I shoot a dangerous, sideways glance at Lazar and find him smirking at me.

I suddenly want to kill this man. Not sure why. Not sure I need a reason why. I just want to kill this man.

My father spins me around, points his finger in my face. “Do not drink it, Cort. Do you hear me? Do not.” His eyes shoot to Maart. “Give him a whiskey.”

“Why not?” Lazar is laughing. I really hate that laugh. “Pavo will be on the Lectra when he fights. It’s only fair for your boy here.”

“You will not.” My father is deadly fucking serious as he looks me in the eyes. “Do you understand me, Cort?”

I sneer at him and he smiles. Then he squeezes my shoulder again and leans in. “Don’t look at me that way. It’s my job to keep you in line tonight. It’s an important night for you as well as me. Tonight, we are a team and we don’t want anything to go wrong.”

Tonight, we are a team. Interesting way to put it.

“Yes,” Lazar says. Fuck. Why can’t that man just shut up? Every time I hear his voice, I get the urge to throttle him. “The stakes are high tonight.”

“Not now, Lazar,” my father cautions him.

“Why not now? Surely your son would like to know what he’s fighting for?”

I know what I’m fighting for. It was explained to me in the contract. Keeping our family’s controlling interest in this ship.
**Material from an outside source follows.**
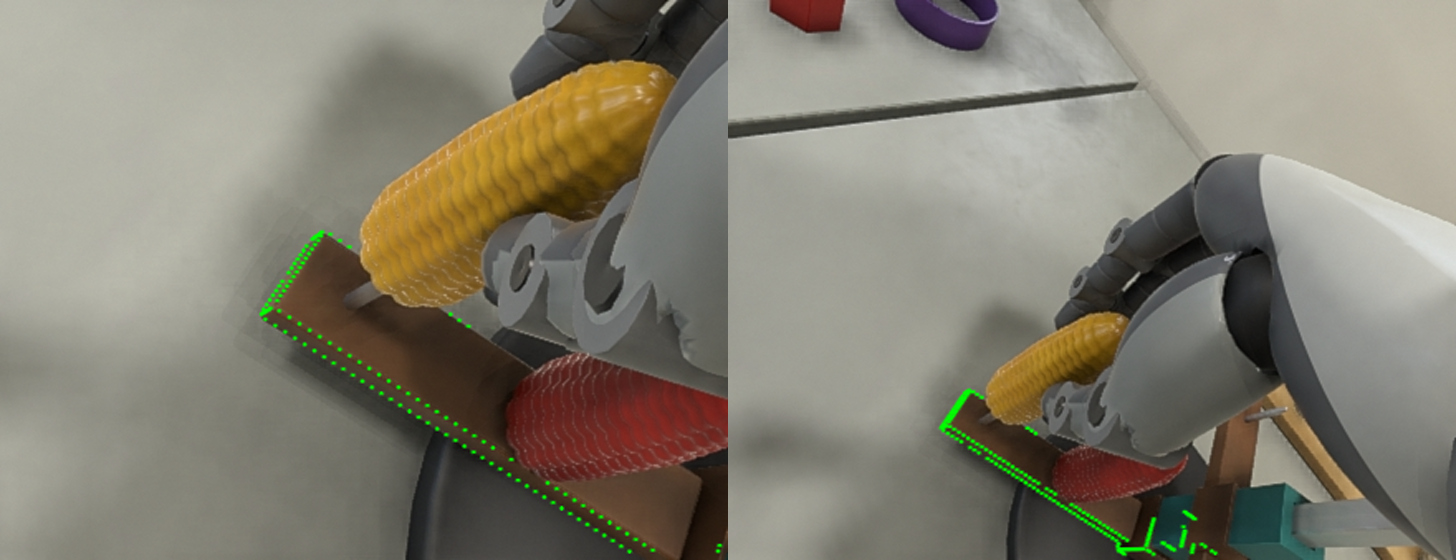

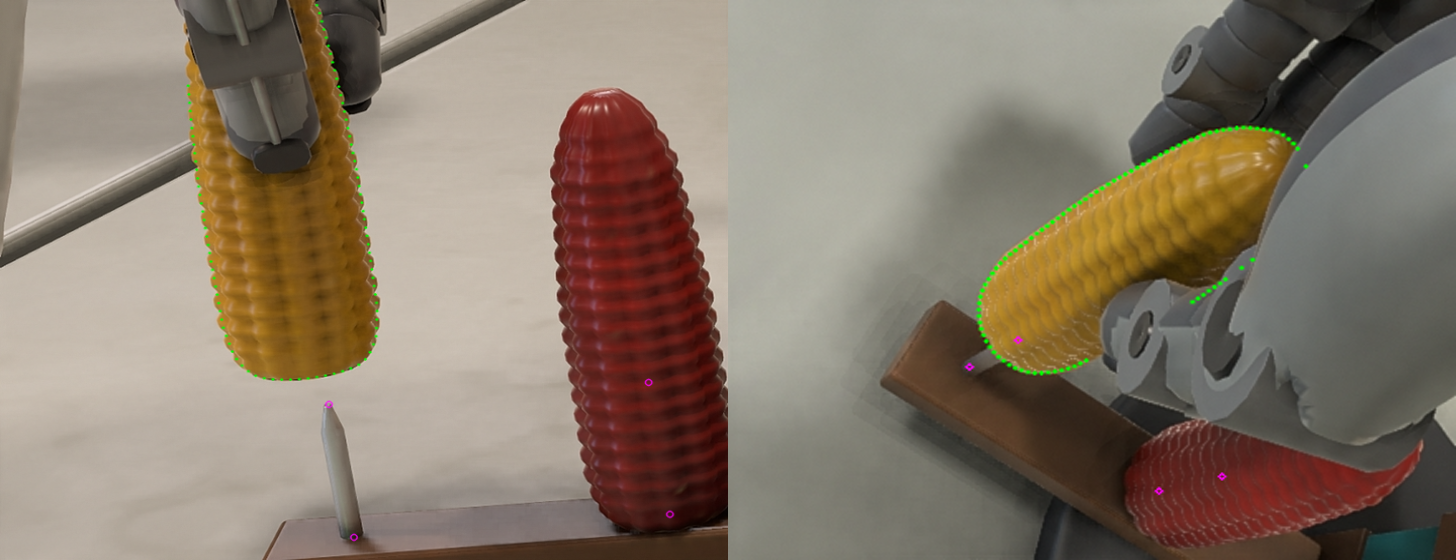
It doesn’t sound like much, but this is no ordinary ship. A heavy-lift construction vessel, it’s a floating city—and presently the only one of its size. When it’s in international waters—and it almost always is—it’s practically a nation state. Impervious to the laws of others. Not even the Americans can stop the business we do on this ship.

And my father owns most of it. Not all of it—the network would never allow one man to hold that much power. But most of it is practically the same thing.

It generates an obscene amount of legitimate money each year installing topsides onto oil rig substructures. Tens of billions of dollars. But the illegitimate money is just as precious.

These fights, for instance. This night is just one of dozens each year. But they host more than fights on this ship.

“We will talk about this later.”

I nod at my father. I don’t care about the prize. The winning lost its shine more than a decade ago now. I fight because they make me.

I turn and walk towards the door. The mercenaries open it and I slip through first, then Maart, then Rainer and Evard in the rear.

“We’re going this way,” Maart says, heading down.

But I go up.

“Guess we’re not.” Rainer laughs.

“Wait here,” Maart orders them. Then he races up the steps ahead of me. “Cort.” He pauses in front of the door. “You do not want that bottle. Do you understand me?”

I push him out of the way, but he’s not afraid of me and pushes me right back.

I will hit him. Any fucking time I want. But I’m not going to kill him and Maart is no pussy. He will retaliate and he and I are well enough matched that I will probably come out ahead, but just barely.